Harte Zeiten, Folge 30 — Demokratierettungsaktion

Harte Zeiten, Alexanderplatz
Quelle: Pixabay

Philipp hat Chris, den Vater des Jungen, angerufen und ihm alles gestanden. Währenddessen macht sich der Turnschuhkanzler zusammen mit dem Innenminister auf dem Weg zum Entführungsort, in der Hoffnung sich dort bei einer medientechnisch aufsehenerregenden Rettungsaktion in Szene setzen zu können, um die Regierung wieder in einem guten Licht dastehen zu lassen – und so die Demokratie zu retten.

 

Als Sybille nach Hause kommt, haben sie bereits alles besprochen.

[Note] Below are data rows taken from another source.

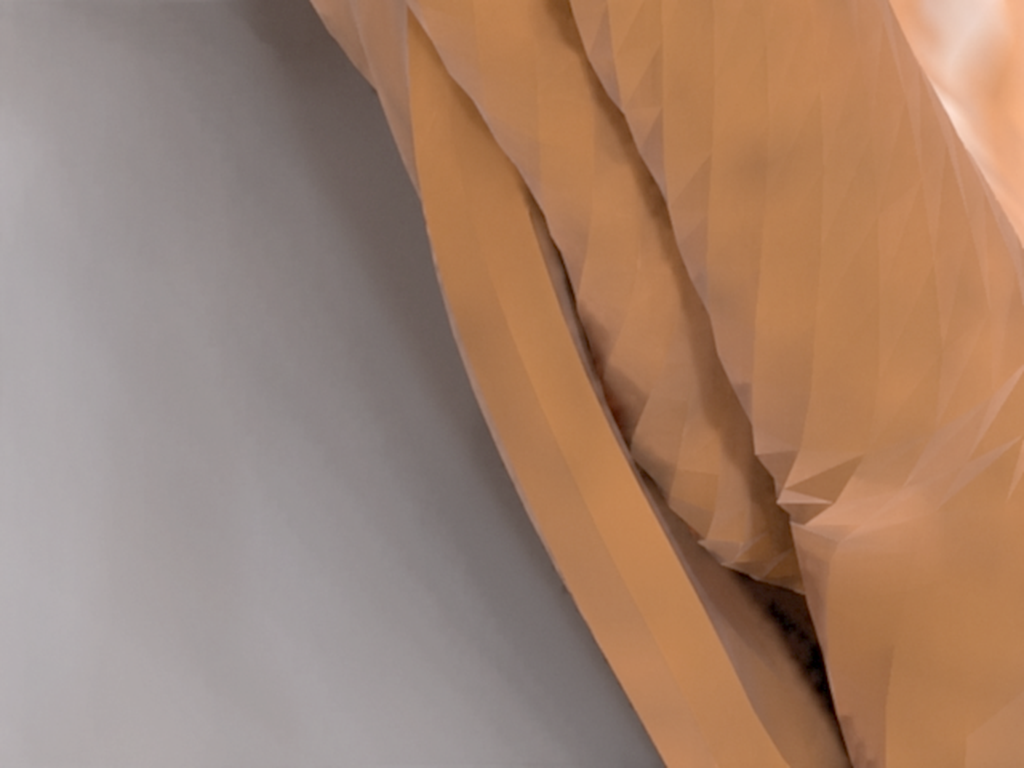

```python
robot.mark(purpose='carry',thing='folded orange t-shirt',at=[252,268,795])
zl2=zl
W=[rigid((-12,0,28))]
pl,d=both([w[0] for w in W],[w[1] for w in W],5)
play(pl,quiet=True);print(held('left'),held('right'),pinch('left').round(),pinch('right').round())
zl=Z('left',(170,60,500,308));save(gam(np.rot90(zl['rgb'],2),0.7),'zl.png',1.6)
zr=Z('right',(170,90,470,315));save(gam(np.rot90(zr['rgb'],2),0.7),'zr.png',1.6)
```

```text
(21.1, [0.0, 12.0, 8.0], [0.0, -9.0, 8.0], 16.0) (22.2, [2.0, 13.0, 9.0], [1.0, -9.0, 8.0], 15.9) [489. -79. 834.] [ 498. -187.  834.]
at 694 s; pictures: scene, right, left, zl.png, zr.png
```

Dass sie nicht die Polizei holen werden. Dass sie Chris Bescheid geben werden. Und sie gemeinsam zu dem Bauernhof fahren werden, von dem Philipp erzählt hat, um Felix zu befreien. Dass er alles tun wird, damit der Junge wieder heil zu Chris kommt. Und dass er Chris um Verzeihung, nein um Vergebung bitten wird.

In Sybilles Kopf rasen die Gedanken, schieben sich über- und aufeinander, der Nachmittag in ihrer Galerie, ihr Sohn und jetzt die Entführung. Sie versteht nicht, wie diese Dinge zusammenpassen. Kann es sein, dass Philipp von ihrer Affäre erfahren hat und deshalb den Jungen entführt hat?

Sybille beißt sich immer wieder auf die Lippen. Murmelt immer wieder etwas davon, ob es ihre Schuld ist, was sie falsch gemacht hat.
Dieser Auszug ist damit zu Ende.